In detail, the bank with the smallest reduction in primary capital to 2027 under worst-case conditions is Intesa Sanpaolo, which achieves a moderate decline of 62 basis points, from 12.4 per cent to 11.78 per cent. Intesa, which had seen a drop of 268 basis points in 2023, thus claims the ability "to confirm its solidity even in complex scenarios, thanks to its well-diversified and resilient business model".

Bper

A change of less than 100 basis points also for Bper, which saw its Cet 1 ratio fall by 89 basis points from 14.86 per cent to 13.97 per cent, a 'significant reduction in the impact', as the institution pointed out, compared to 415 points in the previous Eba exercise.

Iccrea

For the Iccrea Co-operative Group, the fall in core capital is 175 points to 20.8% (the highest absolute value in the sample), against a negative delta of 434 points in 2023. This performance demonstrates the ability to "continue to guarantee support to members and customers even in particularly severe economic scenarios, in line with its values and mission".

UniCredit

Closing the patrol with changes of more than 200 points, but still significantly smaller than two years ago, were UniCredit, Mps and Banco Bpm. The bank in Piazza Gae Aulenti saw its Cet 1 fall 215 points to 11.71% (-349 points in the previous review).

Mps

Rocca Salimbeni hails the 257-point drop to 16.83% by claiming to have achieved 'the best results ever in stress tests' (in 2023 the drop had more than doubled to 551 basis points).

BancoBpm

Banco Bpm, finally, dropped 258 points to 11.04 per cent (-384 points two years ago) and points out that in the adverse scenario 'the large portions of state-guaranteed loans that characterise the group are not valued in terms of risk mitigation'.
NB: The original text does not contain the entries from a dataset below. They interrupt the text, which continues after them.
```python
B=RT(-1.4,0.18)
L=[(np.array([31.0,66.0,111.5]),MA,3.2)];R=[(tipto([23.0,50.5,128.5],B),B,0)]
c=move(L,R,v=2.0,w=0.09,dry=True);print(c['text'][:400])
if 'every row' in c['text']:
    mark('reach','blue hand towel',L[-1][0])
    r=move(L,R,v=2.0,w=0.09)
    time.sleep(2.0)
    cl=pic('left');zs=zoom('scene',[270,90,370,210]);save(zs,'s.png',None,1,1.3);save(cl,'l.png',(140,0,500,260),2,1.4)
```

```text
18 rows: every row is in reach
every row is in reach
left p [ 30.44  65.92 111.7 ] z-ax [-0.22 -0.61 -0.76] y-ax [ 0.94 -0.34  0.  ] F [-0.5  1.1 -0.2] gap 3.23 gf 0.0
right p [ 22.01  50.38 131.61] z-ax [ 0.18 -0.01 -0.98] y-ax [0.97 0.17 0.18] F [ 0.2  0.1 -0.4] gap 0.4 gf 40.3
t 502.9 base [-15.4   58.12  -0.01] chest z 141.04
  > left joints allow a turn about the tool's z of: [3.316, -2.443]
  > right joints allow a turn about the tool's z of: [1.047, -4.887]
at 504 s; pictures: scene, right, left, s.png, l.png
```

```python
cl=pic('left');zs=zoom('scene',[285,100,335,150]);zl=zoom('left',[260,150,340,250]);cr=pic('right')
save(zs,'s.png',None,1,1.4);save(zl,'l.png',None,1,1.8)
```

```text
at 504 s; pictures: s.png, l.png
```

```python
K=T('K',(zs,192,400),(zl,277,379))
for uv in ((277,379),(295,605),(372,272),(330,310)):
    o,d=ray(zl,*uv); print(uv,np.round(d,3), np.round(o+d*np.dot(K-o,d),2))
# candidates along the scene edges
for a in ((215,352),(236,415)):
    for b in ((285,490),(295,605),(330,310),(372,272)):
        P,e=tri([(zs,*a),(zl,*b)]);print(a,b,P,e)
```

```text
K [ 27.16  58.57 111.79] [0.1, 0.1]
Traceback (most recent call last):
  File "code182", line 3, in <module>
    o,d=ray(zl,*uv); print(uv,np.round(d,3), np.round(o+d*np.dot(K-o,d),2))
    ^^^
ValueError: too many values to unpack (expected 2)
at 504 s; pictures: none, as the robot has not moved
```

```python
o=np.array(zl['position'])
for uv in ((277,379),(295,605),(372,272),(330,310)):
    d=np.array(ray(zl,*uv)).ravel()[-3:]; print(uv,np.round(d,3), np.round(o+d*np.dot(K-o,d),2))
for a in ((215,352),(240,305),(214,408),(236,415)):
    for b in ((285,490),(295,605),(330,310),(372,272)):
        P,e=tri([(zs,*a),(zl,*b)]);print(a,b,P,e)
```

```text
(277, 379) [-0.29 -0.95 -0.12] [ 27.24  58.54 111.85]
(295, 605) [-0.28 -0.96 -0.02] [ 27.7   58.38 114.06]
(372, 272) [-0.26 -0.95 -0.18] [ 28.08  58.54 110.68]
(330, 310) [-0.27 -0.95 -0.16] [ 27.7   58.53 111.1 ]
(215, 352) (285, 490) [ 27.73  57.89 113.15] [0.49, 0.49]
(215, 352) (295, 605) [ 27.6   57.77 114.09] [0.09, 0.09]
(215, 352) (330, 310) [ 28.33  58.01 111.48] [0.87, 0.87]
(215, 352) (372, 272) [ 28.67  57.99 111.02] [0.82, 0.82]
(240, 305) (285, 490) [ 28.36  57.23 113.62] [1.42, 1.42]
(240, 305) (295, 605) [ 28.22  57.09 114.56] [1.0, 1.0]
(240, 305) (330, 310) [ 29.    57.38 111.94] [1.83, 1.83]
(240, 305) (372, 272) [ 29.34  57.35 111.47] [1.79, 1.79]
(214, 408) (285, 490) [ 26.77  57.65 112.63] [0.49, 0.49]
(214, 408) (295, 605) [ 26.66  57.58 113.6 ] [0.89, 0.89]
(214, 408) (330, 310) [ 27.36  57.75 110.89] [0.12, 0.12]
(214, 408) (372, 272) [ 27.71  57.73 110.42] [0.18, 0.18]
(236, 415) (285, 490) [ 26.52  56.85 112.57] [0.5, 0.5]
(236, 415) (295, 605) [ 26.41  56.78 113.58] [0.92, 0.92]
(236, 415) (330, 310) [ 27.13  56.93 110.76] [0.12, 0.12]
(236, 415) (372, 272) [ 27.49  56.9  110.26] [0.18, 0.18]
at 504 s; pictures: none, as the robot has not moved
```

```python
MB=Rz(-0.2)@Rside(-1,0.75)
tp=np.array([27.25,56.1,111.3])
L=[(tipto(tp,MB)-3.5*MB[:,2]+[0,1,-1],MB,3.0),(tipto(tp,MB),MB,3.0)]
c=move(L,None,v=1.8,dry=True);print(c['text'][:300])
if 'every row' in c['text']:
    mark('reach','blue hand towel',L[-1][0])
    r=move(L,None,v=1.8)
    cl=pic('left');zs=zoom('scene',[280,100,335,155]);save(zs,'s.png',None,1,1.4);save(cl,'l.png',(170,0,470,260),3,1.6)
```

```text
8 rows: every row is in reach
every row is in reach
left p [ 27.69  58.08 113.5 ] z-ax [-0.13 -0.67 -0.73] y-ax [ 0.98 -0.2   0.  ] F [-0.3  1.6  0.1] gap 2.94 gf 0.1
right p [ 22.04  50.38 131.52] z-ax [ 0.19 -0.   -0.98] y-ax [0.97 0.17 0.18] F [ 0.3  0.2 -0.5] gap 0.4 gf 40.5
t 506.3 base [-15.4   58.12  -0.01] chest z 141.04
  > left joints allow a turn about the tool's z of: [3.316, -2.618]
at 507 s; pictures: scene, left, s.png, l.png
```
Among the medium-sized banks that took part in the examination conducted by the ECB using parameters similar to those of the EBA, Banca Popolare di Sondrio reported "a maximum erosion" of less than 300 basis points over the three-year period 2025-2027, which "confirms the group's capital solidity both in the baseline scenario and in the negative economic trend scenario". Lastly, FinecoBank deserves a separate discourse, whose Cet 1 ratio remains on an upward trajectory in all scenarios, "positioning the group among the best banks in Europe subjected to the stress test exercise".